I may be getting too personal in making an example, but I think this illustrates somewhat... I am easy to define as "overprotective" when it comes to my kids. I see and simulate danger and just enter a higher state of situational awareness (which I already torture myself with more than I think is normal). I consider them a "problem" or a factor in the ongoing threat matrix I must navigate, which feels like I treat them like one would their wallet getting lost or whatever. I switch off conversation, etc., and remove interest in casual behavior. I realize I objectify them and people this way. I know I sound a little ...callous? I am interested only in goals being reached and they just become that part of an equation I am working out to solve. Free will and emotion are interference. I have trouble understanding those that can't shut off emotional response when prudent. I sometimes just think kids are demented creatures which need only survive to adulthood, and then we can talk. Till then, there is no reason to talk beyond certain things since they just dont and cant understand.

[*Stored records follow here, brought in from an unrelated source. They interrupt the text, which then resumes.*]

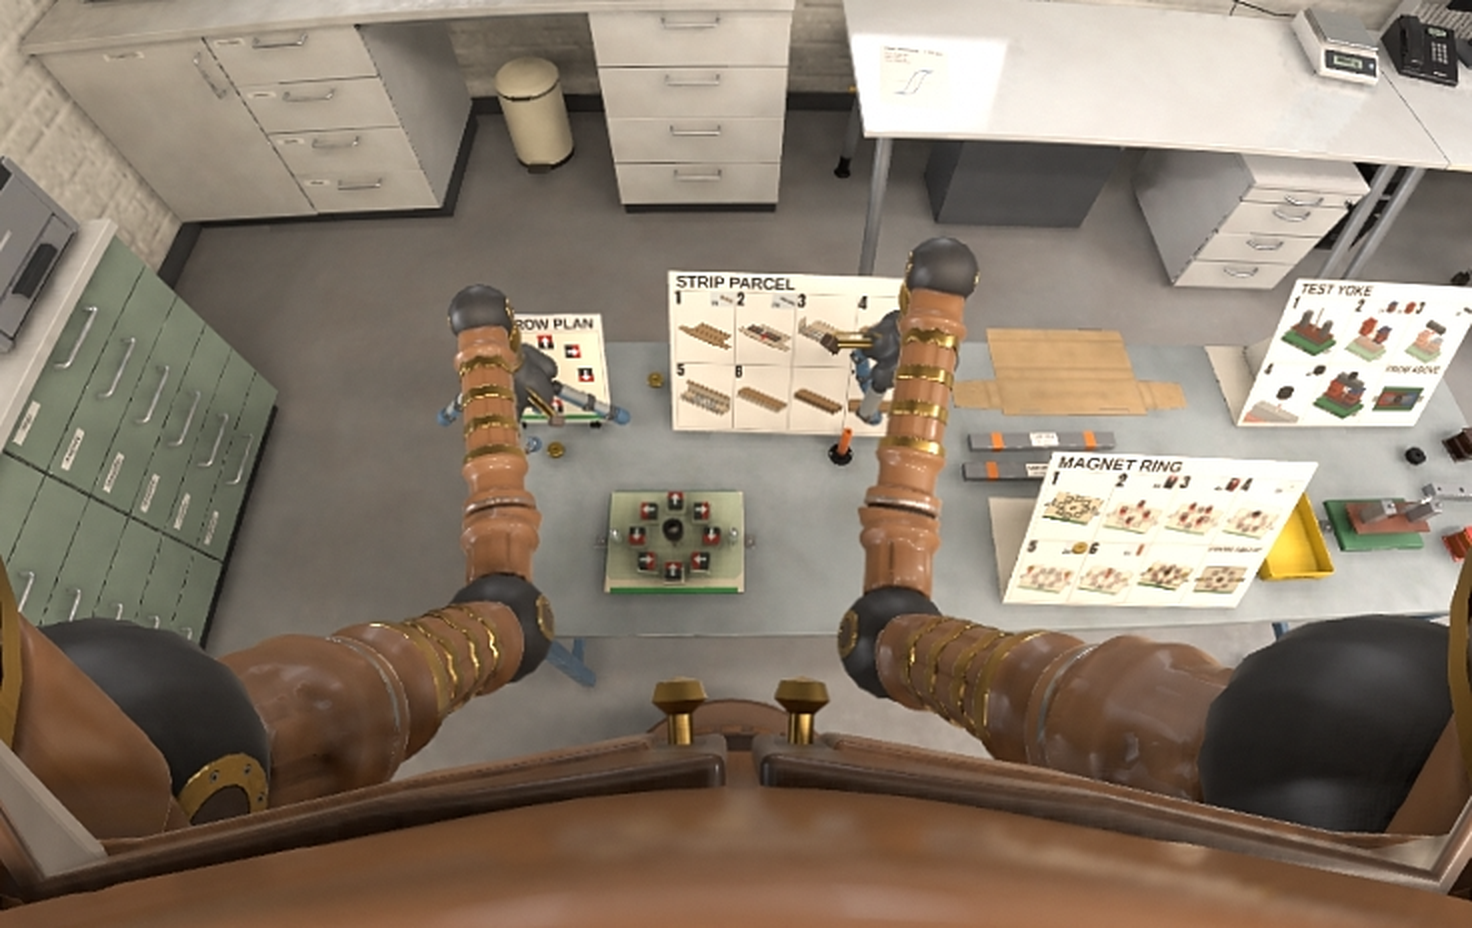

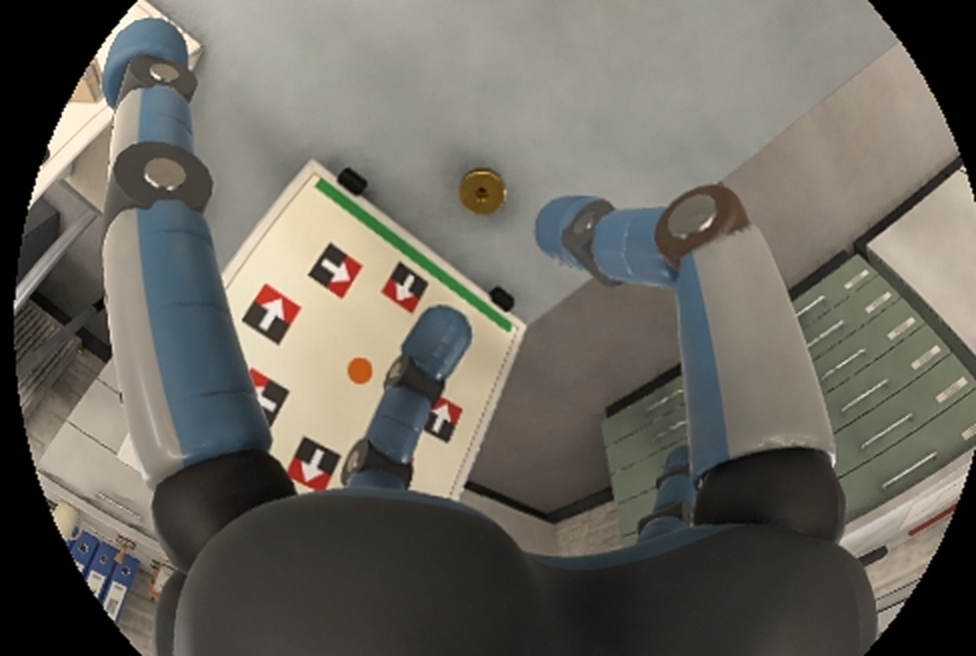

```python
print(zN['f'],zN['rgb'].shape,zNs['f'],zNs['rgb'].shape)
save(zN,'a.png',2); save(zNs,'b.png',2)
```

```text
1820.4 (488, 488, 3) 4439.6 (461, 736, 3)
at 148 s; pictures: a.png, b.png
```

Well yeah, it's not like you inhale someone who is turned on and go "Damn dat smells sexay", it's a passive response that is associative at best for recognition. If anything, it's the sort of thing you notice by studying yourself as opposed to them.
I only bring up that point as an old friend had a reduced sense of smell from a semi-experimental nasal stimulant to fight allergies. He was less allergic, but he couldn't smell things too well, such as if milk had gone bad or the aroma of something being cooked. He also never got the hint when someone was flirting with him or other social cues.
Coorelation does not mean causation, but it has always left me curious about how one's sense of smell might affect how victim they are to other people's feelings, at least in a minorly connected fashion.
Coorelation does not mean causation, but it has always left me curious about how one's sense of smell might affect how victim they are to other people's feelings, at least in a minorly connected fashion.
Whoa! That's a really cool idea actually. Do feelings give off subliminal smells? It makes sense in a lot of ways.
It is odd how it seems we forget we are animals. Instincts, subliminal action/reaction, unknown sensory effects... At least, it seems to confound the layer of consciousness we chatter to ourselves with that asks "why do I do this?" We all know but we don't? We also have a magnetic sense, usually attributed to the migrating birds. Plenty of examples of how zapping brains makes drastic subjective switches.